Die Königin des Tierreichs

Löwen und Lämmer sind immer für eine Metapher gut, schwingt doch sofort Jesajas Prophezeiung vom absoluten Frieden mit, in dem Raubtier und potentielle Beute friedlich beieinanderliegen. Dass es im Film „I Care a Lot“ keineswegs friedlich zugehen wird, ist also schon klar, als Marla Grayson (Rosamund Pike) zu Beginn verkündet, sie sei eine Löwin. Noch bevor sie das erste Mal zu sehen ist, verlacht sie im Prolog das Publikum: „Sie denken, Sie seien gute Menschen. Das sind Sie nicht. Gute Menschen gibt es gar nicht.“ Ihre düster-zynische Botschaft vom skrupellosen Streben nach Reichtum wird von den neonpinken, verspielten Buchstaben des Titels gebrochen. Da fällt es leicht, diese These sofort wieder zu vergessen. Auch weil Rosamund Pike es schafft, dass man ihre Marla sympathisch findet, wenn sie mit eisernem Willen auf ihre Ziele zumarschiert.

Maria Wiesner

Etwa vor Gericht, wo sie mit akkuratestem Föhnbob und mitfühlendem Lächeln einem Richter verkaufen kann, dass ihr doch wirklich nur das Wohl ihrer Mündel am Herzen liege, jener alten, hilflosen Männer und Frauen, die sie zu deren eigener Sicherheit vor der Unfähigkeit ihrer Familien schützen müsse. Die Bewunderung, die Marla dem Zuschauer für ihre Gaunertricks abringt, ist die gleiche, die man auch für die tödliche Schönheit eines Hais empfindet. Und so herzlich wie das Lächeln dieses Raubfischs ist dann auch jenes, das Marla an der Haustür von Jennifer Peterson (Dianne Wiest) aufsetzt. Ihr sonnengelber Zweiteiler und der diesmal leicht angezauste Bob sollen Vertrauen erwecken, das Lächeln aber lässt Unglück ahnen. Marla hält Peterson ein Gerichtsschreiben unter die Nase, das sie zum Vormund der fitten Dame macht, und verfrachtet die schockierte Frau umgehend aus dem teuren Eigenheim in eine Pflegeanstalt, um innerhalb weniger Tage die komplette Einrichtung unter den Hammer zu bringen. Um die Pflege zu finanzieren, versteht sich.

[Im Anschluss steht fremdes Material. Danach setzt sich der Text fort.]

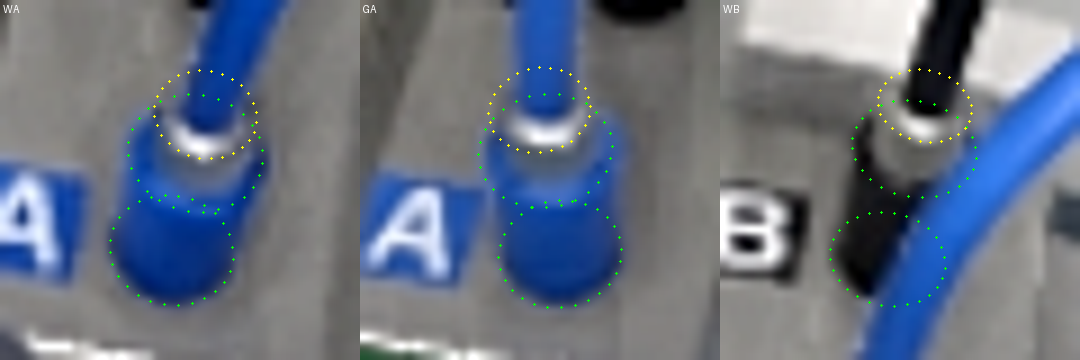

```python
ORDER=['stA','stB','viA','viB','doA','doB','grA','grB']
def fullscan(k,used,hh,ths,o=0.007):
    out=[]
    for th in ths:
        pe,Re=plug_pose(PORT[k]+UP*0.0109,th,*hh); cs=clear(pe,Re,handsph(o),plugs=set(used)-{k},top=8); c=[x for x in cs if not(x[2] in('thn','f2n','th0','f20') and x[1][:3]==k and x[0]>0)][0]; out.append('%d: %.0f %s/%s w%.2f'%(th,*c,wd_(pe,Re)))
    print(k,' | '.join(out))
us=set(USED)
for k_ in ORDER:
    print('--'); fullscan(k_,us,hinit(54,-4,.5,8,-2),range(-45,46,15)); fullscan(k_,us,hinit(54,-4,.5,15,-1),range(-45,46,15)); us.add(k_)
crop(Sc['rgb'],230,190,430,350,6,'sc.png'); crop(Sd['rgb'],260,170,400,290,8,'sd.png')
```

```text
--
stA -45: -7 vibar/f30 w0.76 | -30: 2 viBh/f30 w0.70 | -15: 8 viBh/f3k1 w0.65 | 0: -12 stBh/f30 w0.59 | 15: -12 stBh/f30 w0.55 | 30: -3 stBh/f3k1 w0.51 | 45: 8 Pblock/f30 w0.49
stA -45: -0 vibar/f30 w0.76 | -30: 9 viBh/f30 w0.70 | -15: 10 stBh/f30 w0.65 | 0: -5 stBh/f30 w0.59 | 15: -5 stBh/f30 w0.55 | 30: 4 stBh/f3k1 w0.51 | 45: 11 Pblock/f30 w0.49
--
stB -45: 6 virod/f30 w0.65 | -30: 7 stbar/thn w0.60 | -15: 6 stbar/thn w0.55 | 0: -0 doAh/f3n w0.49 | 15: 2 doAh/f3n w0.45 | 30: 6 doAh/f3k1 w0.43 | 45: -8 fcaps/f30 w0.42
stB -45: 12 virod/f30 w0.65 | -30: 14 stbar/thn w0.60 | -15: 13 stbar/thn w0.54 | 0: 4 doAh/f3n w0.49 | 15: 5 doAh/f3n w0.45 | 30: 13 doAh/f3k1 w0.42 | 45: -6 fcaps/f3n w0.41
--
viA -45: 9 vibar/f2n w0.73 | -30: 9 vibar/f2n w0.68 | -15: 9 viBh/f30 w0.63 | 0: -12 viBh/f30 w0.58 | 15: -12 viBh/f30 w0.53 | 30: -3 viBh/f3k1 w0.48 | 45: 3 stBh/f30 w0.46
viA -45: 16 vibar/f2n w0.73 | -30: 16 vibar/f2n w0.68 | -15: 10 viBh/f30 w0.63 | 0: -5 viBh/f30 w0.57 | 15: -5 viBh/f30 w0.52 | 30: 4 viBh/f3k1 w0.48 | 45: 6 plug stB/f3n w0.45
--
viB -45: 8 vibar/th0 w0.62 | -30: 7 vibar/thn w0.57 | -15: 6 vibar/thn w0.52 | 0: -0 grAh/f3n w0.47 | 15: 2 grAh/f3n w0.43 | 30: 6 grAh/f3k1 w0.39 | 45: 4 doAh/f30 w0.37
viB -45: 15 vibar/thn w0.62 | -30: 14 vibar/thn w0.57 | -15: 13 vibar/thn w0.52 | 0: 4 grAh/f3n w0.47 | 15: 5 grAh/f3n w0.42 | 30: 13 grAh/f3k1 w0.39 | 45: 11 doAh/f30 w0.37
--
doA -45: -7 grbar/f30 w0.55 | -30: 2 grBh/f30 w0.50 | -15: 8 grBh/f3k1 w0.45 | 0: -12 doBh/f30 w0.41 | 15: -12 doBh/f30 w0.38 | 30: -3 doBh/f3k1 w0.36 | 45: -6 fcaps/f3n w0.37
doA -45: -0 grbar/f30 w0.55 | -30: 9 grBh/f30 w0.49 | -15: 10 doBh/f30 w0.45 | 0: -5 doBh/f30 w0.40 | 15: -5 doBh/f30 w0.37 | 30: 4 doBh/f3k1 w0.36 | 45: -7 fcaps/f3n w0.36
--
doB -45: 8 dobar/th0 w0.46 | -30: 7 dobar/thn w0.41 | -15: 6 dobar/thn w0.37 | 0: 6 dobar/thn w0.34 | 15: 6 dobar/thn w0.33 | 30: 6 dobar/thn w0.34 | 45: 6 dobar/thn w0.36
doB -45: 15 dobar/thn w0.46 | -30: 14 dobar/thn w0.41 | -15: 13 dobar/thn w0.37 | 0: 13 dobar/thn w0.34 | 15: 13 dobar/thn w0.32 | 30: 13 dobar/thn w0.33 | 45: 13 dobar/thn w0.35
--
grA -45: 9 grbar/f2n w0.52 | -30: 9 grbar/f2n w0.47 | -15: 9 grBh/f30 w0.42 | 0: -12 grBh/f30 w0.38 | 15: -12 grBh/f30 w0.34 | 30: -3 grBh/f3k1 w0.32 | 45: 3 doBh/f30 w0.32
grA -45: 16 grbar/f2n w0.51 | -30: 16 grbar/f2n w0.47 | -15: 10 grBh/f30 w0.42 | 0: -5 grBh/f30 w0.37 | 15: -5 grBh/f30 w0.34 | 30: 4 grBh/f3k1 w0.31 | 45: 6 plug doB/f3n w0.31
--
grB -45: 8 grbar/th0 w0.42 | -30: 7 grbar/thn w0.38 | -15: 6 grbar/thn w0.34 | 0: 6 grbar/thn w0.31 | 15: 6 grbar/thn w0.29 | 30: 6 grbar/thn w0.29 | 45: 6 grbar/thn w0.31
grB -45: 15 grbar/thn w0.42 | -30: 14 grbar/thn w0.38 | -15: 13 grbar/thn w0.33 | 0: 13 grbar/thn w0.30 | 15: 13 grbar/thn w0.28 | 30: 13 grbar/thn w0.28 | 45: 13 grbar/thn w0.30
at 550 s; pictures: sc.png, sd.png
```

Das ist der Trick, die Gesetzeslücke, die Marla entdeckt hat, um reich zu werden. Sie hat darum ein ganzes Unternehmen aufgebaut, das nicht nur mehrere Angestellte umfasst, darunter ihre Rechercheurin und Geliebte Fran (Eiza González), sondern auch auf die von Geldgier getriebene Komplizenschaft eines Pflegeheimdirektors und einer Ärztin baut, die Marla über besonders vielversprechende, sprich reiche Patienten ohne Familienanhang informiert. Da der britische Regisseur J Blakeson aber keinen Dokumentarfilm über Korruption im Pflegesystem drehen wollte, sondern der Frage nachgeht, was passiert, wenn man den amerikanischen Traum, in dem jeder seines eigenen Glückes Schmied ist, mit härtester Konsequenz verfolgt, lässt er auf Marla einen Gegenspieler los, der ihr in puncto Skrupellosigkeit auf Augenhöhe begegnen kann.

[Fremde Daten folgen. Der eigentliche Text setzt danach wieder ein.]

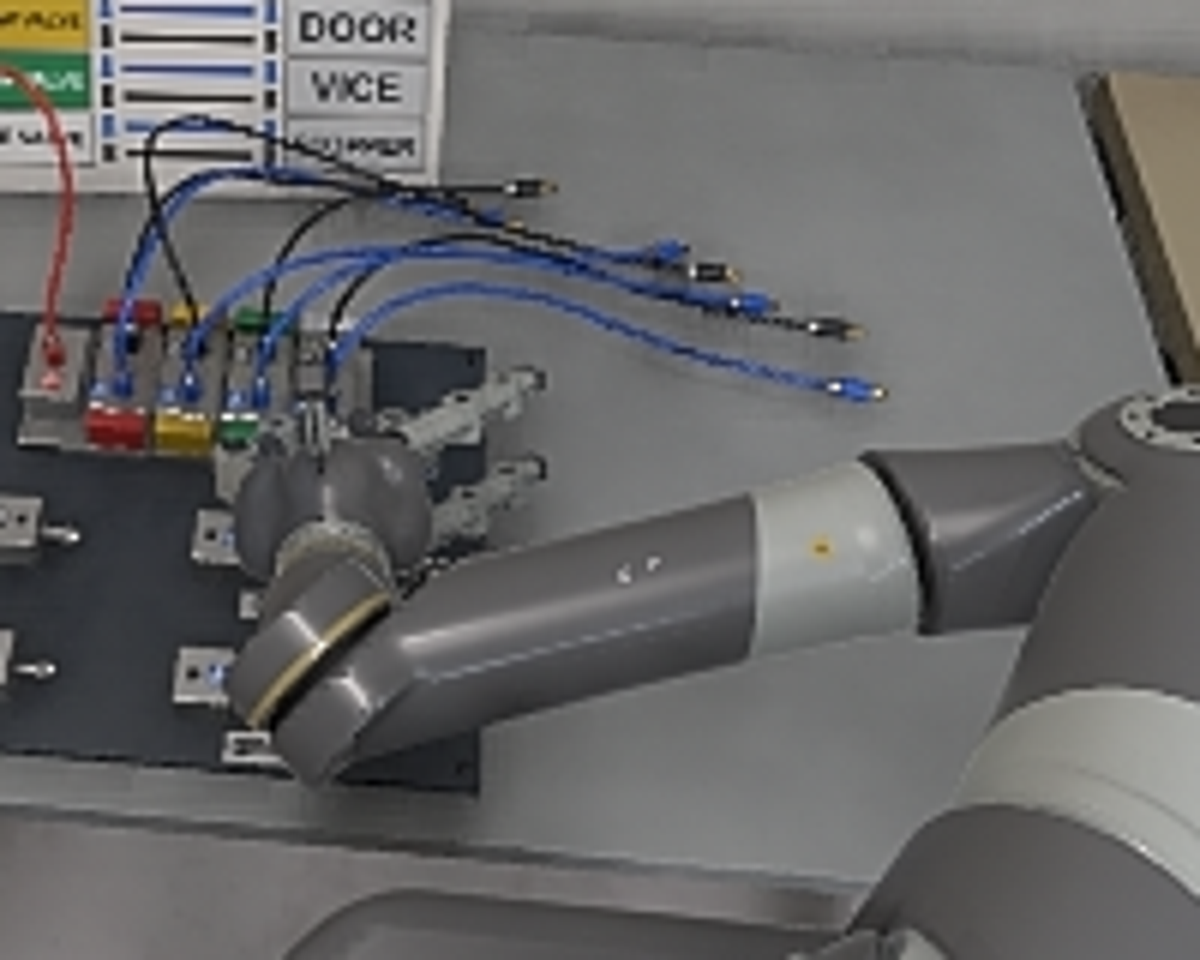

Katz-und-Maus-Spiel zwischen Dinklage und Pike

Peter Dinklage spielt diesen Russenmafiaboss. Das Drehbuch gibt ihm zwar meist nicht mehr zu tun, als sich sehr wütend über die Unfähigkeit seiner Untergebenen oder das Scheitern eines Plans zu zeigen, doch er beherrscht die Leinwand in jedem dieser Momente. Wenig Text gleicht er mit kleinsten Ideen aus; so passiv-aggressiv hat noch niemand ein Schoko-Eclair gegessen.

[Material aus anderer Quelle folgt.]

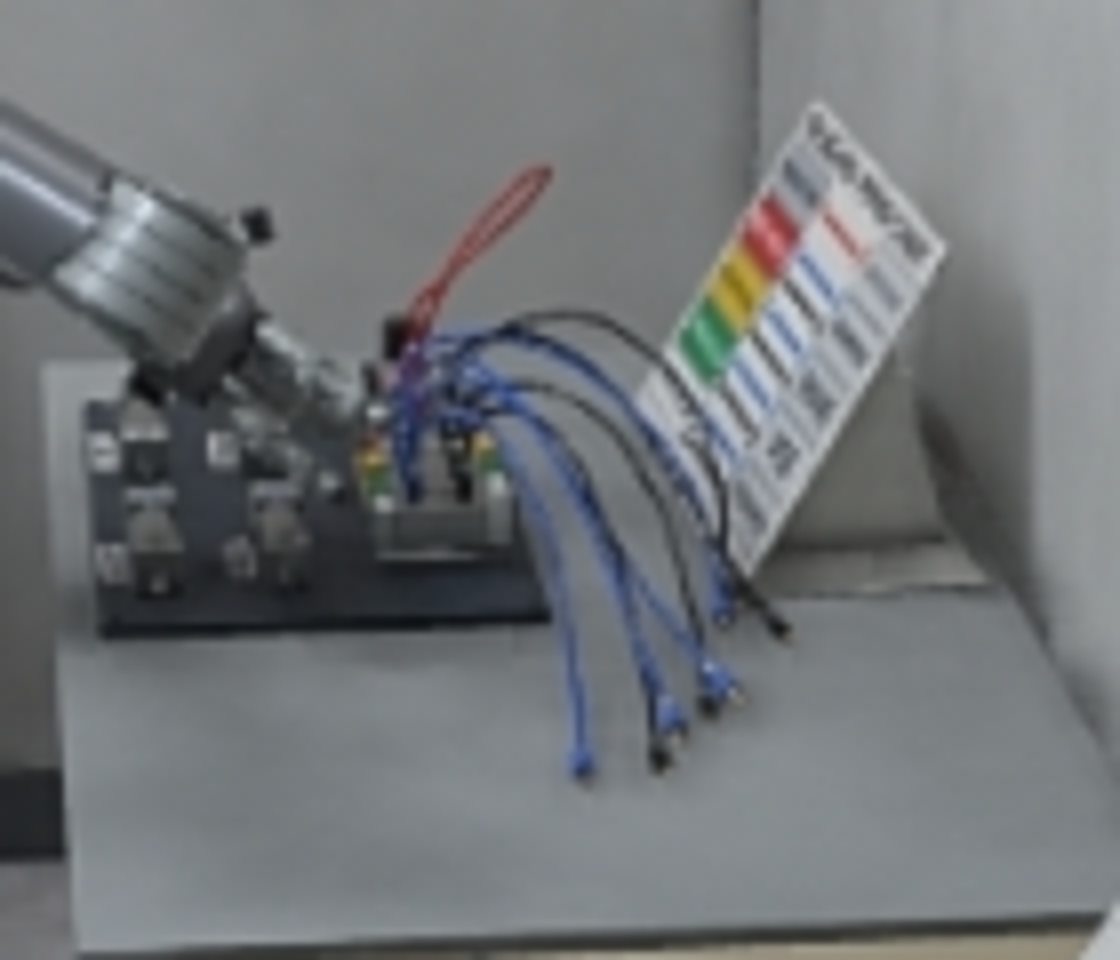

Dinklage und Pike schaffen es gemeinsam, Spannung und Ton des Films zu halten. Letzterer ist, trotz all der bösen Dinge, die Menschen hier Menschen antun, weder moralisch aufgeladen noch allzu zynisch. Es ist der Ton einer schwarzen Komödie, der man die britische Heimat des Regisseurs anmerkt. Die Bilder baden in den satten Farben des Werbefernsehens. Die Handlung wird von scharfen Dialogzeilen, Slapstick und Witzen durchbrochen. Man soll diese bösen Menschen sympathisch finden. Schließlich fiebert man mit Marlas Gaunereien ähnlich mit wie mit George Clooneys Danny Ocean in der „Ocean’s“-Reihe. Vor Dinklages Wut erzittert man beinahe mit der gleichen Schaulust wie vor Al Pacinos Paten. Blakeson arrangiert dieses Katz-und-Maus-Spiel so, dass man mal dem einen, mal der anderen Daumen drückt. Und darüber fasst vergisst, wie sehr beide von Gier getrieben sind.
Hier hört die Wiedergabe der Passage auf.